Fix your hardest bugs with ease with Time Travel Debugging
Mark Williamson & Greg Law
Everyone knows that debugging is twice as hard as writing the code in the first place. Most of the challenge is figuring what really happened -- where reality diverged from your mental model. Printf and regular debuggers are pretty painful ways to figure this out, but until recently they were really all we had.
Today there is a new generation of debugging tools: time travel debuggers. These let you wind back your program to any line of code that executed and see any the value of any variable, any location in memory or register. You can see exactly what happened. No more guesswork, no more uncertainty. Full root cause analysis becomes almost trivial.
These tools appear almost magical, too good to be true. But the current generation of time travel debuggers work at scale, and are practical for use on programs that have terabytes of working set and run for days.
In this talk we show how you use a time travel debugger, and how it will change the way you write code for ever. We also get into some of the details of how these seemingly magically tools are implemented.
Mark Williamson
Mark started programming in the 80s, using Sinclair Basic on a ZX Spectrum + (the fancy one, with genuine plastic keys and 48KB of memory). Ever since then, he's wanted to explore what makes computer systems tick and build software that's useful to other people.

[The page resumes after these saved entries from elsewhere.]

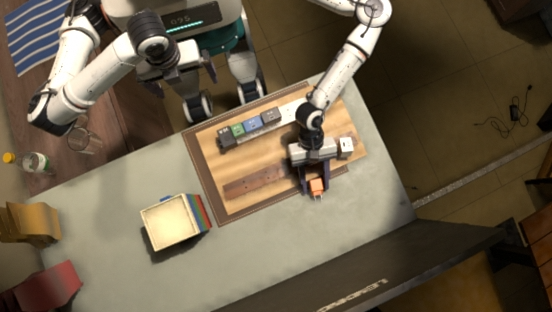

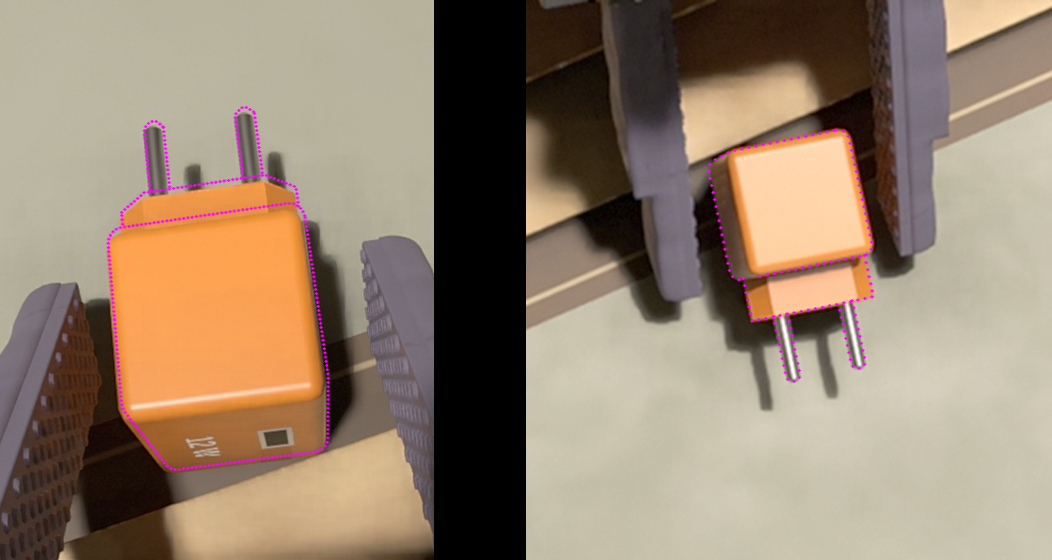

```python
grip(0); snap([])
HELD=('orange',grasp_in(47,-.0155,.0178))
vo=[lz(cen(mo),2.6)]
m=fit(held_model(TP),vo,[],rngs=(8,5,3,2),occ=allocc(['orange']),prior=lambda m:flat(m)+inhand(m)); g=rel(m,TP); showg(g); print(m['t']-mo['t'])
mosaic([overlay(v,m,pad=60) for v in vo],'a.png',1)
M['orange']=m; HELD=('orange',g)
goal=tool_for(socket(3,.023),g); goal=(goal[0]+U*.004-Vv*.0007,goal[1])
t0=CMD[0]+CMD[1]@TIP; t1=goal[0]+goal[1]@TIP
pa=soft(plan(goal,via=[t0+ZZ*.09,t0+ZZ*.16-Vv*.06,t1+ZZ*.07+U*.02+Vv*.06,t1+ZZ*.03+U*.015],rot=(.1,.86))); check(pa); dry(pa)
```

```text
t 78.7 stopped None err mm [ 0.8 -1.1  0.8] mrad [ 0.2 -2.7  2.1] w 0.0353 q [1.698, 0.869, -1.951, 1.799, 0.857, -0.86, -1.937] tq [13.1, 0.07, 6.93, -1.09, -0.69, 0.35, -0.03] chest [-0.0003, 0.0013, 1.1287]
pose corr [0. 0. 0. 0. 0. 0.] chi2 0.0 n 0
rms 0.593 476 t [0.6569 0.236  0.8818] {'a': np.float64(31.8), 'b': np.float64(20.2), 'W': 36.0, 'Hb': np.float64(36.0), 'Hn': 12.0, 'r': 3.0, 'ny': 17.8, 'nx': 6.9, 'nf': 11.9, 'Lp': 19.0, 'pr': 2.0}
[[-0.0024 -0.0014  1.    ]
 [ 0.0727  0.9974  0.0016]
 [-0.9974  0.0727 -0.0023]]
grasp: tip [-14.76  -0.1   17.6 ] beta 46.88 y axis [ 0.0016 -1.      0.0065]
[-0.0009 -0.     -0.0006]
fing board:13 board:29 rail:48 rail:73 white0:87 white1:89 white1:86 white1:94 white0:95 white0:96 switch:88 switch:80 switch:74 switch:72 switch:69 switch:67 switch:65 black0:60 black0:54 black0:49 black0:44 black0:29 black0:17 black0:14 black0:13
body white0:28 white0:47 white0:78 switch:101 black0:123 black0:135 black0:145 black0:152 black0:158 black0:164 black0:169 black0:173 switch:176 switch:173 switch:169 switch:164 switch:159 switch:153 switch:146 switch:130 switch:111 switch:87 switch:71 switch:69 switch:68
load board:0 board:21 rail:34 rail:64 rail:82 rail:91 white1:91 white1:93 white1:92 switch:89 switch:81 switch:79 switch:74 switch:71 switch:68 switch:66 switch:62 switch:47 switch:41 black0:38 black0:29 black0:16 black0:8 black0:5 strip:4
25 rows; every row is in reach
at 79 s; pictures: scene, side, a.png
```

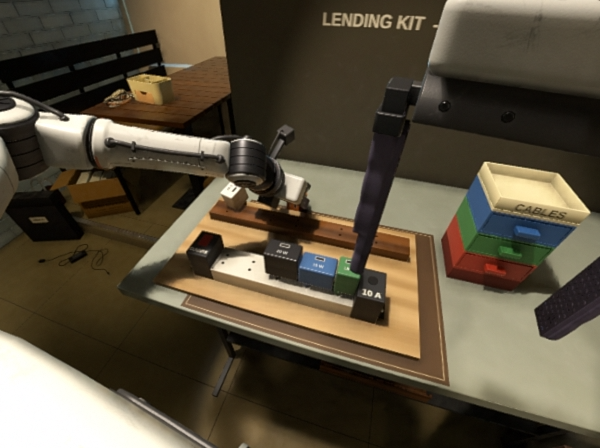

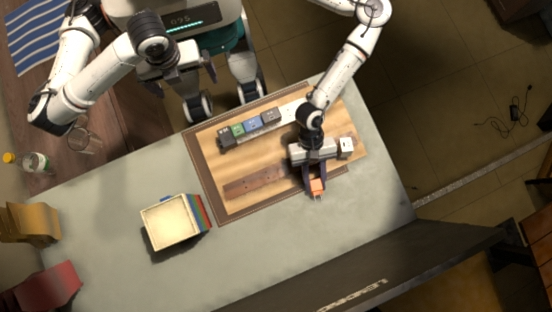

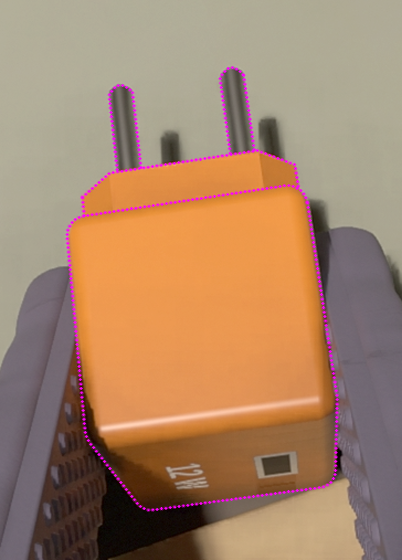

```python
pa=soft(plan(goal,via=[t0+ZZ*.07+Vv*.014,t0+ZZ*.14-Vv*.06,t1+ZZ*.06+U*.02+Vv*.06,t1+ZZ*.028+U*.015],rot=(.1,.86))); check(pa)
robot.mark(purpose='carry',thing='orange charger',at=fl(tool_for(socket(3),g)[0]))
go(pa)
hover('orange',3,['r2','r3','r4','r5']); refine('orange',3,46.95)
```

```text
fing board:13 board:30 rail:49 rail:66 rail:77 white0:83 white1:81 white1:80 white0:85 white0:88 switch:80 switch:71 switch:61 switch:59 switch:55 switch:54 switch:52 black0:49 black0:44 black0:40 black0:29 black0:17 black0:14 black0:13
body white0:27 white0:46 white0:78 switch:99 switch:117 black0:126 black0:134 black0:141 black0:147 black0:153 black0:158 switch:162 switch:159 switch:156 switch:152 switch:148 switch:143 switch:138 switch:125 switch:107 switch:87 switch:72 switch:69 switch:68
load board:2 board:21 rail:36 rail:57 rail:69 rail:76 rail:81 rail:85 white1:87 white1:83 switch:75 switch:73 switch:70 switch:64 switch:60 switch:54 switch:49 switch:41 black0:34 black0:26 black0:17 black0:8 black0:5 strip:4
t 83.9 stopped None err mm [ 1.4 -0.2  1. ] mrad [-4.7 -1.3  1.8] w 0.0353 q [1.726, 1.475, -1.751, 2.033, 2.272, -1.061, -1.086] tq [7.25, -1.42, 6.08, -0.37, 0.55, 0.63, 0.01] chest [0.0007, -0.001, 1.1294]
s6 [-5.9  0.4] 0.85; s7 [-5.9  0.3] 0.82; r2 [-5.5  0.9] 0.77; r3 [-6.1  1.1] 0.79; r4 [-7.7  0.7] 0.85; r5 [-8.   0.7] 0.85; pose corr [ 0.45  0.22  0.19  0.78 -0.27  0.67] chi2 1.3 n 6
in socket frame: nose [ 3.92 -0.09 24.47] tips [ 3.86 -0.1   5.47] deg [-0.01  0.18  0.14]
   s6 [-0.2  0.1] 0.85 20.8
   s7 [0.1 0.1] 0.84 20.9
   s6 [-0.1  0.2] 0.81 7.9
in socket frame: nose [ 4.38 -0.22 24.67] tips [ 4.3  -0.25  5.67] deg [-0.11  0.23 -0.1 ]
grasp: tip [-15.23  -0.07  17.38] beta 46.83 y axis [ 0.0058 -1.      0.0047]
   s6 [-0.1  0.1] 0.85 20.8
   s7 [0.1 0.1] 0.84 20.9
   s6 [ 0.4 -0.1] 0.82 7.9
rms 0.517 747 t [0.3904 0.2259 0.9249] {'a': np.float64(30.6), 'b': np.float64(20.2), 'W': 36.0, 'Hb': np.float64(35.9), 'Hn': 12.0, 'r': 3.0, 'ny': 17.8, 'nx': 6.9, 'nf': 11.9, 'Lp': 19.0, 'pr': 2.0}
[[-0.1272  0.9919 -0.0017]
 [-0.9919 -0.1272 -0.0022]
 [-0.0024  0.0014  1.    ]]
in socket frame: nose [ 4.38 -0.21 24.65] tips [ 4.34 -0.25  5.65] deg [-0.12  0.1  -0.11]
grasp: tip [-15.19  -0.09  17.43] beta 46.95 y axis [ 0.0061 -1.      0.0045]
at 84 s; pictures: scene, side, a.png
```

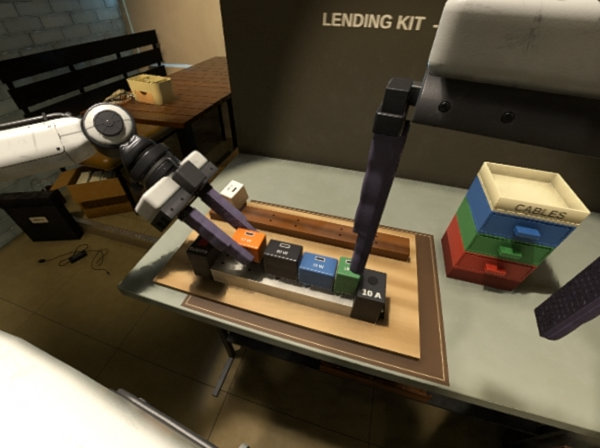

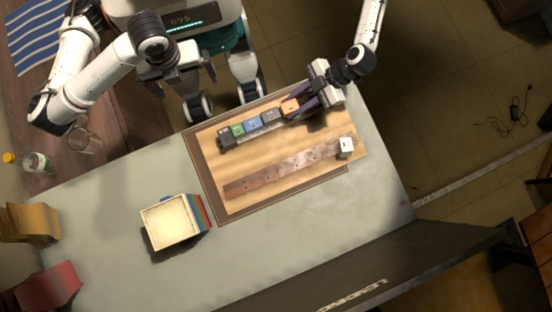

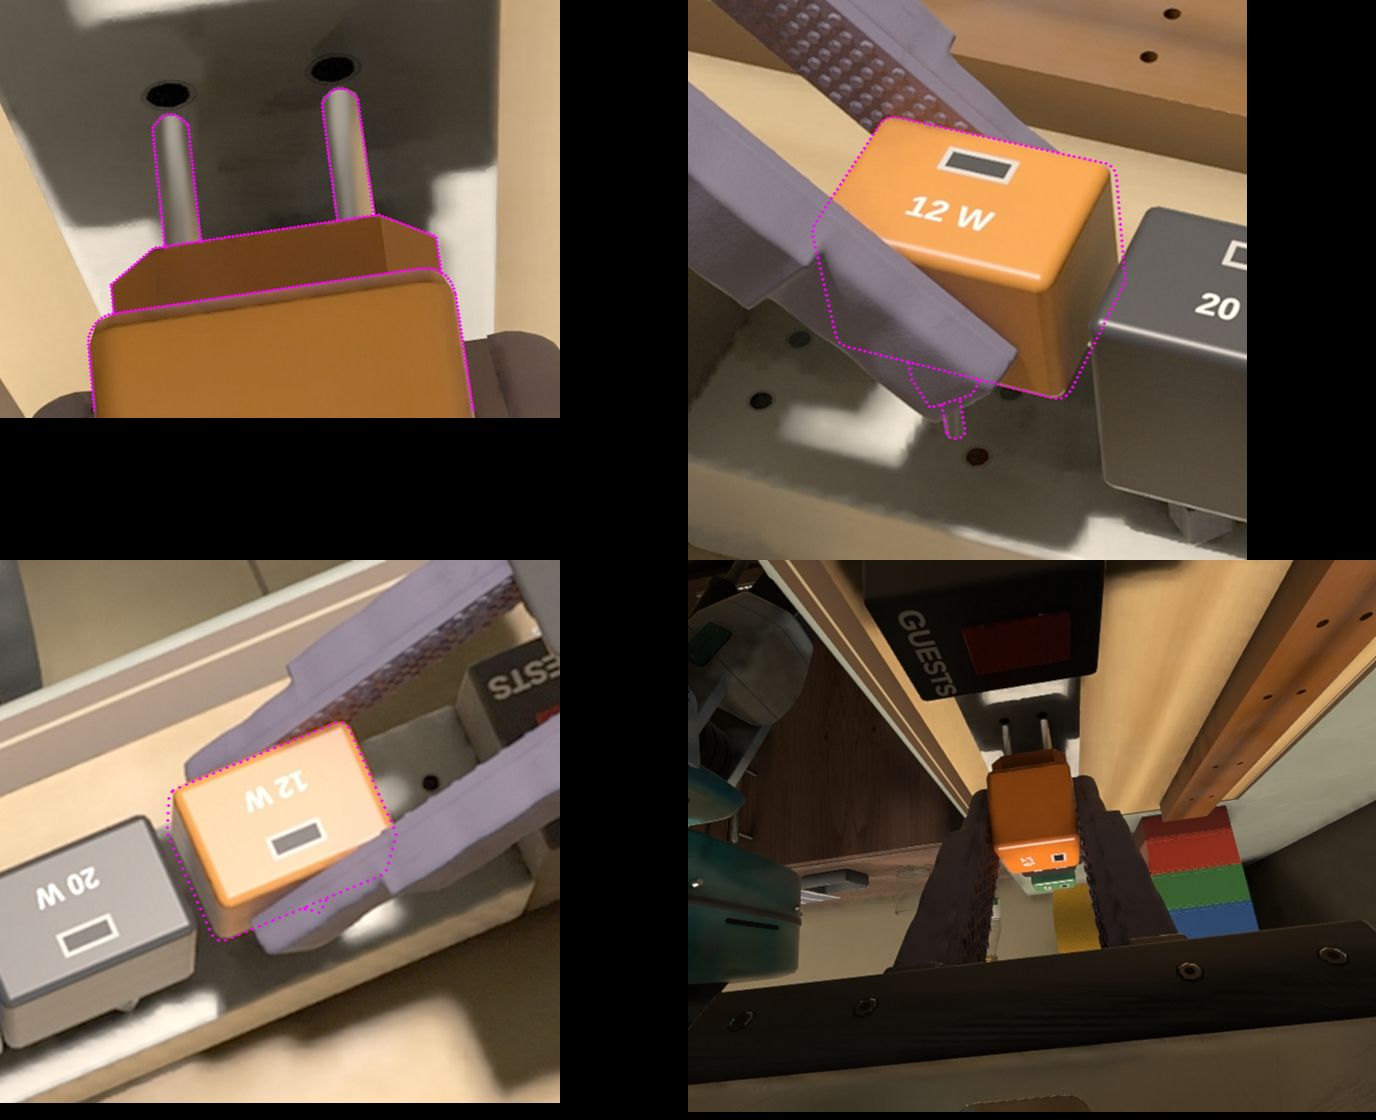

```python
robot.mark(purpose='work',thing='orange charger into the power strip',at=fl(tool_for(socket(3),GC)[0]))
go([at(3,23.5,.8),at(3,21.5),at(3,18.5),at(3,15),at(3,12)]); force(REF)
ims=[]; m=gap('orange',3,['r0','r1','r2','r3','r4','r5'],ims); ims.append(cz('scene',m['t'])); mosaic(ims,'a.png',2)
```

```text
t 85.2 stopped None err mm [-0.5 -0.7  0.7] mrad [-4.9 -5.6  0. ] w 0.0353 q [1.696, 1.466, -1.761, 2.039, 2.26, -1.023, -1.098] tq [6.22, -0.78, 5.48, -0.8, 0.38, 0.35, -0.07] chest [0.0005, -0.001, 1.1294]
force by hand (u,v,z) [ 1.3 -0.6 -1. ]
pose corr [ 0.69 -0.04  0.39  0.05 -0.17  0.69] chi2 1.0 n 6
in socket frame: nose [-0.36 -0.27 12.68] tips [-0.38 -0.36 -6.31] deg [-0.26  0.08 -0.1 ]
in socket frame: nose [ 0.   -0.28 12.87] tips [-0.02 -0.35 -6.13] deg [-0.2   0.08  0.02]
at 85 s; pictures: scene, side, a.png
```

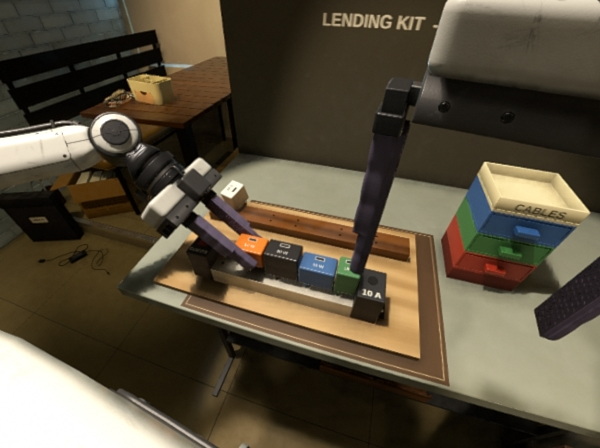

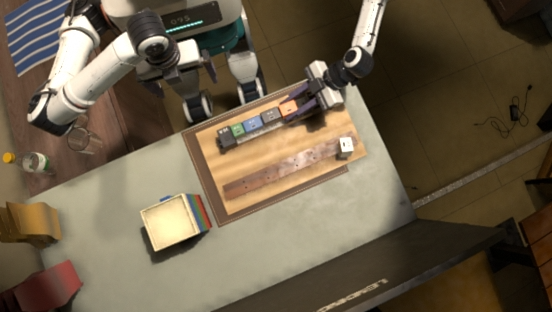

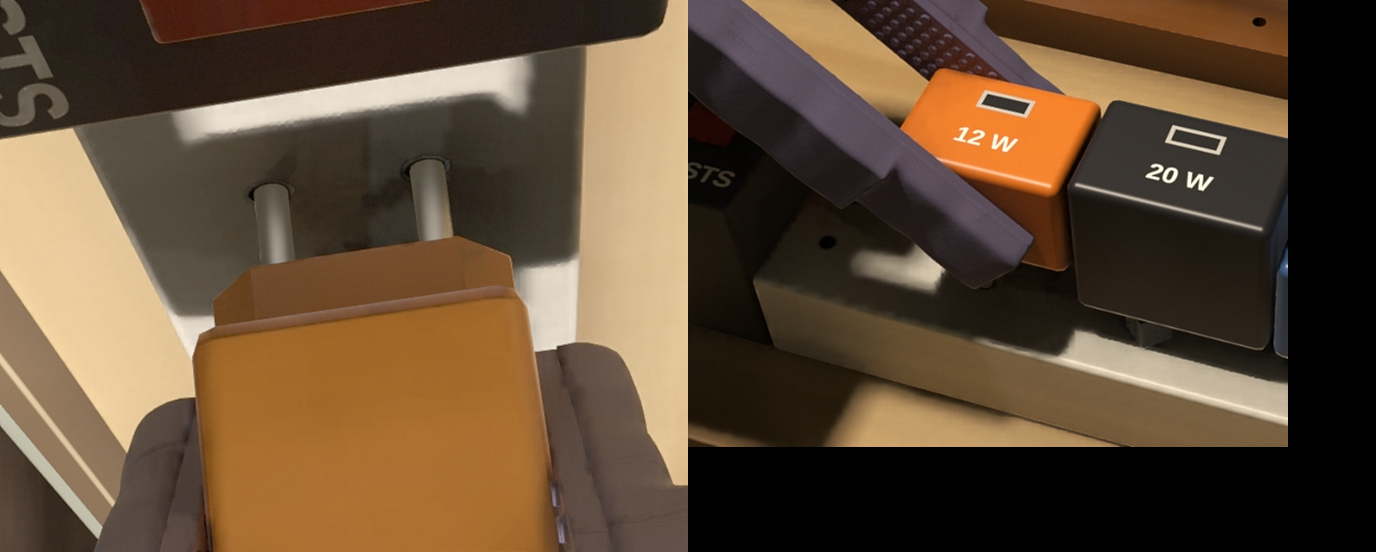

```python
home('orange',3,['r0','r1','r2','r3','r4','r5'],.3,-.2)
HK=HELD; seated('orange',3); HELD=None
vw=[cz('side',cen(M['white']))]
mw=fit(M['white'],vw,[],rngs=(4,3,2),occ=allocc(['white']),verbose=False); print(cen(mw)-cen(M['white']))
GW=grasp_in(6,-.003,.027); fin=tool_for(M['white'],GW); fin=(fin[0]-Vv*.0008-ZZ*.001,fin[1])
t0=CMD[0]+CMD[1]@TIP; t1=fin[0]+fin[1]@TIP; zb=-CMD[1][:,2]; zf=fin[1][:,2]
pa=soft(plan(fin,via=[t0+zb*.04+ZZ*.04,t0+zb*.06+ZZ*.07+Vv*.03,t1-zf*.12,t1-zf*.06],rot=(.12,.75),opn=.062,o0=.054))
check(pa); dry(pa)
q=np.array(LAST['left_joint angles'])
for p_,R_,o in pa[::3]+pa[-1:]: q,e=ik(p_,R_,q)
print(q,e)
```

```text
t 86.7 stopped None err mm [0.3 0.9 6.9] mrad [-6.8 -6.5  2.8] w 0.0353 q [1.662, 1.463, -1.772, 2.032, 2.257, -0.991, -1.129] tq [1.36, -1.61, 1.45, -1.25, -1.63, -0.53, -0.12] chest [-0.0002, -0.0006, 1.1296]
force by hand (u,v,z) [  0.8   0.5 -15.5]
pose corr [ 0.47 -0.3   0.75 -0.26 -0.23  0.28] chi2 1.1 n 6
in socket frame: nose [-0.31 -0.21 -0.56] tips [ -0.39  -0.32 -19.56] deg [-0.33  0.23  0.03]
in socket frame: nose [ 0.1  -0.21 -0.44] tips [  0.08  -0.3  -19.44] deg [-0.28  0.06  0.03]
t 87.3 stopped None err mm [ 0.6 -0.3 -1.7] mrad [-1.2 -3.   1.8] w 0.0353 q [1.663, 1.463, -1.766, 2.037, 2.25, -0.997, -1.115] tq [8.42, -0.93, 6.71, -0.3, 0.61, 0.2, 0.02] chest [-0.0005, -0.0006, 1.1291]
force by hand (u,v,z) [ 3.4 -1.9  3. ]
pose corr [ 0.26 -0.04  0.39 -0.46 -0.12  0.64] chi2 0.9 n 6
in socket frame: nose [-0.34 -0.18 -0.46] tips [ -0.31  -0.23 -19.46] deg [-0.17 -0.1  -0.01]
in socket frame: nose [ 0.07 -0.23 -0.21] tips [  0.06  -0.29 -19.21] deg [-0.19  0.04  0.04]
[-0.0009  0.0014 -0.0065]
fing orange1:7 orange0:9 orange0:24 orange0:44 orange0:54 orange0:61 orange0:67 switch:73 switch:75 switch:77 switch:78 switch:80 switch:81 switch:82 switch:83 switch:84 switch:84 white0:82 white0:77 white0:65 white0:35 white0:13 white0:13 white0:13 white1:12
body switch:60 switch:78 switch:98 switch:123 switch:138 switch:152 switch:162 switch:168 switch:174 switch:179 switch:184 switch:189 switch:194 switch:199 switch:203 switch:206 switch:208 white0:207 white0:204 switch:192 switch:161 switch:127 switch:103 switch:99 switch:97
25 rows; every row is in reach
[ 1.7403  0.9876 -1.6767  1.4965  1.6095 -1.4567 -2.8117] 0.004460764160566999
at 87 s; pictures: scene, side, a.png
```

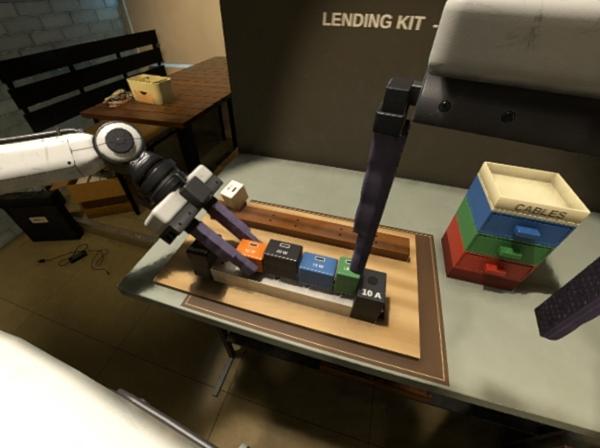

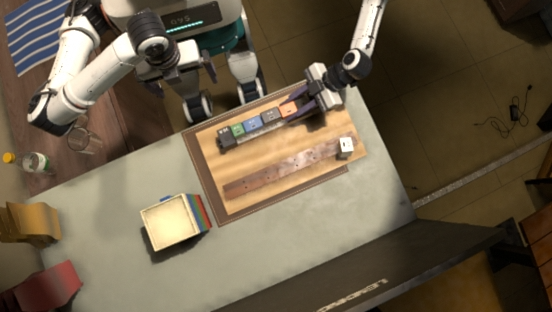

During his career, he's worked on high performance virtualisation, high performance storage protocols and smart material control systems (Google for Nitinol alloy, it's fascinating, spooky stuff!).
As CTO at Undo.io, Mark leads a team building the world's best time travel debugger - which is used to solve the hardest bugs in some of the world's most complex software.
Greg Law
Greg is a co-founder of Undo.io. He is a coder at heart, but likes to bridge the gap between the business and software worlds.
Greg's background is in systems software development (operating systems, networking and tooling), and he has held development and management roles at companies including the pioneering British computer firm Acorn, as well as fast-growing start ups, NexWave and Solarflare. It was at Acorn that Greg met Julian and on evenings and weekends, they invented the core technology that would eventually become Undo.
Greg holds a PhD from City University, London and was nominated for the 2001 British Computer Society Distinguished Dissertation Award. He lives in Cambridge, UK with his wife Alison, their two children, two dogs and two cats. In his spare time, Greg catches up on email.